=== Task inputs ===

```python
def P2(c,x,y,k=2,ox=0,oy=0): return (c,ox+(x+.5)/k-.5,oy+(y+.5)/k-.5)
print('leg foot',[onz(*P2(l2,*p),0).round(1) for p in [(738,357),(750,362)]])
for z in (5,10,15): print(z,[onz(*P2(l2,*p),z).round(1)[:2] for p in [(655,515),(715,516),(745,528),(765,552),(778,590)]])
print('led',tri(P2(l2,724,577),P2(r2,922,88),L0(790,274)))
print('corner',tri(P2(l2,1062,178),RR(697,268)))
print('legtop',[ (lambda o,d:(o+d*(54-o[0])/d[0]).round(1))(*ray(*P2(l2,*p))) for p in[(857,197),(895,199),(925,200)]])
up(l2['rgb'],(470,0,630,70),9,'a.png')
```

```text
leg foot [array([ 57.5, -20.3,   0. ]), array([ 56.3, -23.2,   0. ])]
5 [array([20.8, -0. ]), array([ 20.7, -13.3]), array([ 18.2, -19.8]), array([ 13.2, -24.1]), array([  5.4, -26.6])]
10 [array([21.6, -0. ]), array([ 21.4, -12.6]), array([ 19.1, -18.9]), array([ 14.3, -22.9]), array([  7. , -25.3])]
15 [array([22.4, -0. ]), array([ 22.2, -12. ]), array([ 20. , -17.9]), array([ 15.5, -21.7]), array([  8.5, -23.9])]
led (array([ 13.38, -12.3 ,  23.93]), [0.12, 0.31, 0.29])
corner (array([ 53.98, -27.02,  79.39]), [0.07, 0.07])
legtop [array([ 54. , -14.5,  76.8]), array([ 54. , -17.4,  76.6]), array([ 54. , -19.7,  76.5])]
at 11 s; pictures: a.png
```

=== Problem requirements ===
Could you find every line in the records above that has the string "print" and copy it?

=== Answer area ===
print('leg foot',[onz(*P2(l2,*p),0).round(1) for p in [(738,357),(750,362)]])
for z in (5,10,15): print(z,[onz(*P2(l2,*p),z).round(1)[:2] for p in [(655,515),(715,516),(745,528),(765,552),(778,590)]])
print('led',tri(P2(l2,724,577),P2(r2,922,88),L0(790,274)))
print('corner',tri(P2(l2,1062,178),RR(697,268)))
print('legtop',[ (lambda o,d:(o+d*(54-o[0])/d[0]).round(1))(*ray(*P2(l2,*p))) for p in[(857,197),(895,199),(925,200)]])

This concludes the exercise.